Berger warnt vor Frattinis Kontrollplänen

01.10.2007

Auf der Tagung der EU-Innenminister in Lissabon hat die österreichische Justizministerin Maria Berger [SPÖ] im Zusammenhang mit Justizkommissar Franco Frattinis Plänen zur Internet-Zensur vor "Konfliktfällen" mit dem Grundrecht auf Meinungsfreiheit gewarnt.

In der EU ist ein Streit über das Sperren von Websites entbrannt, die für terroristische Ziele eingesetzt werden. Einige EU-Staaten kritisierten am Montag bei einem Treffen der Innenminister in Lissabon entsprechende Pläne Frattinis.

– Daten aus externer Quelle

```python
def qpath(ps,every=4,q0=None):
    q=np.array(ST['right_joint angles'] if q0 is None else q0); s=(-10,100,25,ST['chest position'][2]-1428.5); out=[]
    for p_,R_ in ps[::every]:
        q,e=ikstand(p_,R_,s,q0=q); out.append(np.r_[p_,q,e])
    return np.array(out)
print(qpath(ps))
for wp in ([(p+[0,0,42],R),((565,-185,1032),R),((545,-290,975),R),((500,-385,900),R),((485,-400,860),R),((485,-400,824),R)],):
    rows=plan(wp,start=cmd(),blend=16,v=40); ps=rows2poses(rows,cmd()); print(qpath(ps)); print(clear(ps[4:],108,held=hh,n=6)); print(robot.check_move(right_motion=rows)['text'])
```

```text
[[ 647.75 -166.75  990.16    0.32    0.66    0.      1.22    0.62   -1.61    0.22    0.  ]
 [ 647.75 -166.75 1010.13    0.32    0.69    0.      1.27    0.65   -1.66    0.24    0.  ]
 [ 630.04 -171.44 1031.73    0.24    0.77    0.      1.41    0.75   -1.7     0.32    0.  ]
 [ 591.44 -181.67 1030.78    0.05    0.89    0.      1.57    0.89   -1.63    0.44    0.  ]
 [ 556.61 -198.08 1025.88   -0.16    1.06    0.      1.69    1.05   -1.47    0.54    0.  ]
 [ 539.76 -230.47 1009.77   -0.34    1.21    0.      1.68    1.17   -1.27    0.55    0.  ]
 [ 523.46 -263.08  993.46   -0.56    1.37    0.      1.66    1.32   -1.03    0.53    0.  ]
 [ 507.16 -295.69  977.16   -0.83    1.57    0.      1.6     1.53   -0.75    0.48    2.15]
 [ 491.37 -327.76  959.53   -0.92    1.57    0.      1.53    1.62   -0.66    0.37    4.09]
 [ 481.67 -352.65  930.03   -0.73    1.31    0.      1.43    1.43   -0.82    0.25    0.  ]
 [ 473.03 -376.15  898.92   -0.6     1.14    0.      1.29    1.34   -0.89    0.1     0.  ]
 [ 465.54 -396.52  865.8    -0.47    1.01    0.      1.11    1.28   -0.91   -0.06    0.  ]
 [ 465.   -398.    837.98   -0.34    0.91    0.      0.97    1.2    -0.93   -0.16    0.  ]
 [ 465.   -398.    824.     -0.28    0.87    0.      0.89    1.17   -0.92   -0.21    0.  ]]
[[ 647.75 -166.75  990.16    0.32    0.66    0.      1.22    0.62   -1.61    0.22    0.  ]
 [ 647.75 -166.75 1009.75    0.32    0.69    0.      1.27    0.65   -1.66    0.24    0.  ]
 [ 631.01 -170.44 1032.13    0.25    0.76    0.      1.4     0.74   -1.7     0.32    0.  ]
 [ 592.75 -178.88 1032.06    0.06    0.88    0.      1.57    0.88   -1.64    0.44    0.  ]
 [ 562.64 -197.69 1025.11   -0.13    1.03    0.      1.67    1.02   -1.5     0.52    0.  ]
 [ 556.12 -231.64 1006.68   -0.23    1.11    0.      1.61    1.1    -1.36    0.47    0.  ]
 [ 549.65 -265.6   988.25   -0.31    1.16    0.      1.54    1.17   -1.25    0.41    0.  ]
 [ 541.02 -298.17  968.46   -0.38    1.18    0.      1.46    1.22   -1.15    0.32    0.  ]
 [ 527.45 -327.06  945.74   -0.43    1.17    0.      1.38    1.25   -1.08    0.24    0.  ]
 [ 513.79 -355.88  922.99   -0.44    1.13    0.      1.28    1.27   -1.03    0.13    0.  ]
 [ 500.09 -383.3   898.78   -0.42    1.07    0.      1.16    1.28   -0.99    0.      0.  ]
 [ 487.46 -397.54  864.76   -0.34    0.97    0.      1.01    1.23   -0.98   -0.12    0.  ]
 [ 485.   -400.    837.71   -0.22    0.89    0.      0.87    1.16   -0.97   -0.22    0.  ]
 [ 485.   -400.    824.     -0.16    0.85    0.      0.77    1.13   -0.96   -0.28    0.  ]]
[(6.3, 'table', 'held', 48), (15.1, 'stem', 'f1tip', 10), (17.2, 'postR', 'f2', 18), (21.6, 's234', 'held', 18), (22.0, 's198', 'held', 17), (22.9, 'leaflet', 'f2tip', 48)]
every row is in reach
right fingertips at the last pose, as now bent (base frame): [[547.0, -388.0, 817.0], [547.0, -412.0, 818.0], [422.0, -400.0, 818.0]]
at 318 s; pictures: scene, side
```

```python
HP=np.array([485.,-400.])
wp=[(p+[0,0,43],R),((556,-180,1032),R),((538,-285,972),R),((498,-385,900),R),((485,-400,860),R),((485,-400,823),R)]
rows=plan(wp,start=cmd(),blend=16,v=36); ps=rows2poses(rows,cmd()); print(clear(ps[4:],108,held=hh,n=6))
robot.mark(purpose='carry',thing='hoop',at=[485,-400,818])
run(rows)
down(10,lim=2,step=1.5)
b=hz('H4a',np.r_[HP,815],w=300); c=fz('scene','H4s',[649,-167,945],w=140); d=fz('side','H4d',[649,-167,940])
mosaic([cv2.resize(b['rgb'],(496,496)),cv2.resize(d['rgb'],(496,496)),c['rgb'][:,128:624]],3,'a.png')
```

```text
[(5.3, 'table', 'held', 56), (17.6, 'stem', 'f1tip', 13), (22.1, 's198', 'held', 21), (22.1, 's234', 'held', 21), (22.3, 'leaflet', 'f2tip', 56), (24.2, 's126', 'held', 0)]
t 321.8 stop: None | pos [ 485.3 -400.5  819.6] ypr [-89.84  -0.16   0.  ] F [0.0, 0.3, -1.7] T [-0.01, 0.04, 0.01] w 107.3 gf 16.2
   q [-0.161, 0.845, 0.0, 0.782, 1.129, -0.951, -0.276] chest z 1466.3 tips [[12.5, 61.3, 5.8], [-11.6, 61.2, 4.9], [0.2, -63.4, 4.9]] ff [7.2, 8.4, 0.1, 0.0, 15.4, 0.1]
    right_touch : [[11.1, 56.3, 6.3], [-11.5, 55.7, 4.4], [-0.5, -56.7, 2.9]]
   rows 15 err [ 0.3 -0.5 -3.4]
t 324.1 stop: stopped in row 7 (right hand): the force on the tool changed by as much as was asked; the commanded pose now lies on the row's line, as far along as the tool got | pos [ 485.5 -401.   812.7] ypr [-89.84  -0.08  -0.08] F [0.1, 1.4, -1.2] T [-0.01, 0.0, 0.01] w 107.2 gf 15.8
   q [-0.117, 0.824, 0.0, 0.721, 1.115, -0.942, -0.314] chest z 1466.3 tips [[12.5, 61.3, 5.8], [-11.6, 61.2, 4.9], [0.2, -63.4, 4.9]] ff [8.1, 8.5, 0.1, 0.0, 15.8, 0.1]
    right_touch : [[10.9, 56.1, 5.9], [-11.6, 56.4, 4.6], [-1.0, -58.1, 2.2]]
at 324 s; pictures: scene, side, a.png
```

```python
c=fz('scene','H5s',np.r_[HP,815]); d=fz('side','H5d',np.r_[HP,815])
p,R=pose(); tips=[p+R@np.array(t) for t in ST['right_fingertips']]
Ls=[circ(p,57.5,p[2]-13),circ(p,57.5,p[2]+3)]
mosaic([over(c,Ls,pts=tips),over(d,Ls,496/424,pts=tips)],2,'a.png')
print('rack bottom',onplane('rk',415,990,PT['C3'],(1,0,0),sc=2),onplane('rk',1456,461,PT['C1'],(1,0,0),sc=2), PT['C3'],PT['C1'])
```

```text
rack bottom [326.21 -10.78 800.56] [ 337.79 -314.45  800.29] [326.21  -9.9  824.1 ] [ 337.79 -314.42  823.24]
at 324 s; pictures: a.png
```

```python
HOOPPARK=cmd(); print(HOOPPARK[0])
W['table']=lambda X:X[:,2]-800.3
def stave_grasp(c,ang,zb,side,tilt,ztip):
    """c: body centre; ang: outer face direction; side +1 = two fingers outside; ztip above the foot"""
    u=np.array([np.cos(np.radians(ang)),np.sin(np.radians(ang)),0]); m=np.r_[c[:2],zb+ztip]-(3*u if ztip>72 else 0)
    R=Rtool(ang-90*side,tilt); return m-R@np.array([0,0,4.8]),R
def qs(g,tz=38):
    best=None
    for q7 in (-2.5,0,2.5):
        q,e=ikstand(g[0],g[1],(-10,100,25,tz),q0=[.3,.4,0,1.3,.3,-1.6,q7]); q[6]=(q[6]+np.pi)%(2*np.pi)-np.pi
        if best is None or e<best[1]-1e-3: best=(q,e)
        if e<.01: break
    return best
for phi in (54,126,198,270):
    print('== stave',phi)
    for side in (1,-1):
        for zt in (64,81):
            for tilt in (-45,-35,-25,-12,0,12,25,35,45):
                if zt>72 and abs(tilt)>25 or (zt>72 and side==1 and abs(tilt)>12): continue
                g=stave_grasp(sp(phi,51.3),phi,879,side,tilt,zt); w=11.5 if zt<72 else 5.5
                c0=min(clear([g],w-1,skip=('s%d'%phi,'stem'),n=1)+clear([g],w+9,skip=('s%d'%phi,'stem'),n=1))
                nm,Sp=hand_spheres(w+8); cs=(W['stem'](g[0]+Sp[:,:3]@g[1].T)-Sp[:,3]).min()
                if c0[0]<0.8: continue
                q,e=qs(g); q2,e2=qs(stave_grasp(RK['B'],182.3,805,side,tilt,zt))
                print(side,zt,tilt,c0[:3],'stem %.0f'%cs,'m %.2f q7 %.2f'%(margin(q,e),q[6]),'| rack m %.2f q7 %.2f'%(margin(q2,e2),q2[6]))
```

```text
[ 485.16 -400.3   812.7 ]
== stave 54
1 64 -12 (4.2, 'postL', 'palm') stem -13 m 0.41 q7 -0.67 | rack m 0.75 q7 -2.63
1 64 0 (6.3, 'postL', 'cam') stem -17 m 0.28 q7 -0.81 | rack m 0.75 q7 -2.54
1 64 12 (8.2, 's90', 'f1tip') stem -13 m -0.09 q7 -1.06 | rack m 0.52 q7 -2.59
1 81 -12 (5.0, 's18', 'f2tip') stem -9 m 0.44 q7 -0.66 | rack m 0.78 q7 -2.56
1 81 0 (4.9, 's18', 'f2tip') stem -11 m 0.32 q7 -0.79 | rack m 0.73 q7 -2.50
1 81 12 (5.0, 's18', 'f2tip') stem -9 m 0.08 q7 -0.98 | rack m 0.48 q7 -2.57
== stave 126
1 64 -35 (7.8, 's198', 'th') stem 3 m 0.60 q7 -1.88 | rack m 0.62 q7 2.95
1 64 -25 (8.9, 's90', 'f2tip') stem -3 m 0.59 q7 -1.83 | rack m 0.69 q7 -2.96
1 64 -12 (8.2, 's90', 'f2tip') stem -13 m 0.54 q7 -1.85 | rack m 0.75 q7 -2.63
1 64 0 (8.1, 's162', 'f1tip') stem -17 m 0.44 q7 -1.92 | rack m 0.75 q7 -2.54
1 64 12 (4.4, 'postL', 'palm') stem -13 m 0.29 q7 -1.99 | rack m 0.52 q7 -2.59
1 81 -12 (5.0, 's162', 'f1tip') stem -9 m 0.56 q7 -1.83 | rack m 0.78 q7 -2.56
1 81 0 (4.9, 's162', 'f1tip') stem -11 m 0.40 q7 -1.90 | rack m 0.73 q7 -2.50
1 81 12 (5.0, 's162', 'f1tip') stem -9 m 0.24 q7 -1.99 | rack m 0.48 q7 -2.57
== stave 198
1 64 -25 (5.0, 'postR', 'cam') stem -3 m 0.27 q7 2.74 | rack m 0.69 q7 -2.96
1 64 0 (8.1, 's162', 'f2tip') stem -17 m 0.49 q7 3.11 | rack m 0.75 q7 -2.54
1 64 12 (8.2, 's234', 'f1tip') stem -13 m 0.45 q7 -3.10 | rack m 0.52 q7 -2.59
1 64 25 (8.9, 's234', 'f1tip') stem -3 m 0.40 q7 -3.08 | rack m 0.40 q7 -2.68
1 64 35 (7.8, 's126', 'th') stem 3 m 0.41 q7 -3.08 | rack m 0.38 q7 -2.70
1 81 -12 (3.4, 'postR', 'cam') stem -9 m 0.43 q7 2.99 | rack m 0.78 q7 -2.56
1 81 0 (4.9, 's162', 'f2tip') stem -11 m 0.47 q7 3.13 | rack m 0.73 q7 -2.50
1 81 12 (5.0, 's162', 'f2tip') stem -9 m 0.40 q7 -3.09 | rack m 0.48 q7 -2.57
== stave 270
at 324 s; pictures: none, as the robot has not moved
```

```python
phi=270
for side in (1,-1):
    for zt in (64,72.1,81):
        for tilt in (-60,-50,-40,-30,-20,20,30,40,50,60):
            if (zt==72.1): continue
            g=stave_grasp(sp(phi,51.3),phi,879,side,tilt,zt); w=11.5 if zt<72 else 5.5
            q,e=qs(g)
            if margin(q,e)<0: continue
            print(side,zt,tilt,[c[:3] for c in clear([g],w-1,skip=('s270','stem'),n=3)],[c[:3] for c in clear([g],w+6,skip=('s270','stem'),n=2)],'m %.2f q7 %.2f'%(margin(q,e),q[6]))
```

Der italienische Kommissar will Websites abschalten lassen, die Anleitungen zum Bombenbau oder Propaganda für Terrororganisationen wie El Kaida enthalten. Im Detail will er seine Pläne am 6. November vorstellen. Luxemburg und Österreich warnten vor einem Konflikt mit der Medien- und Meinungsfreiheit.

Berger hat als EU-Abgeordnete allerdings für die Einführung der Vorratsspeicherung [Data-Retention] sämtlicher Telefon-, Mobilfunk- und Internet-Verbindungsdaten gestimmt.

Die Grenzen der EU im Internet

Frattini will gefährliche Websites dann sperren lassen, wenn eine "konkrete Gefahr" für Terroranschläge besteht. Der luxemburgische Justizminister Luc Frieden kritisierte diesen Vorstoß. Er entspreche "nicht unseren Auffassungen von Freiheit und Kommunikation, die wir ja sonst so gerne in der Welt verteidigen", sagte er. "Viel wichtiger ist, dass wir herausfinden, wie die Terroristen via Internet miteinander kommunizieren, und rechtzeitig auch die Inhalte dieser Kommunikation erfassen."

Berger warnte vor gefährlichen "Konfliktfällen" mit dem Grundrecht auf Meinungsfreiheit. Es könne zwar sinnvoll sein, im Einzelfall auf nationaler Ebene bestimmte Inhalte strafrechtlich zu belangen. Wenn Terroristen über "exotische Websites" wie etwa von Servern in Pakistan zu Anschlägen aufriefen, lasse sich das aber von der EU nicht kontrollieren.

Flugdatenerfassung auch in der EU

Im Rahmen seines Anti-Terror-Pakets will Frattini zudem die Daten europäischer Fluggäste für den Kampf gegen den Terrorismus verwenden. Personenbezogene Daten von Passagieren - die von der E-Mail-Adresse bis zur Kreditkartennummer reichen - werden bei Transatlantik-Flügen bereits seit 2004 von der EU an die US-Sicherheitsbehörden übermittelt.

Auch hier regte sich erste Kritik: Justizministerin Berger hält eine solche Datensammlung nur für ausländische Flugreisende für sinnvoll, die in die EU kommen. "Für innereuropäische Bewegungen sehe ich den Verwendungszweck nicht", sagte sie. Der deutsche Innenminister Wolfgang Schäuble [CDU] hatte sich dagegen mehrfach dafür ausgesprochen, in der EU die Daten von Fluggästen zu sammeln und zu nutzen.

Biometrische Erfassung aller Reisenden

Thema bei dem informellen Rat ist zudem der geplante Fall der Grenzkontrollen zu Polen, Tschechien und den anderen neuen EU-Staaten. Die EU-Kommission prüft derzeit ein elektronisches System zur Erfassung aller Reisenden aus Drittstaaten über biometrische Merkmale wie einen digitalen Fingerabdruck.

Die französische Innenministerin Michele Alliot-Marie sprach sich bei ihrer Ankunft am Sonntagabend für zusätzliche Kontrollen aus. "Der Druck auf die Grenzen der EU wird immer stärker", sagte sie.

Am Dienstag wollten die EU-Justizminister in Lissabon über ein mögliches Notrufsystem für vermisste Kinder beraten. Fälle wie der der in Portugal verschwundenen vierjährigen Britin Madeleine McCann könnten damit schneller gelöst werden.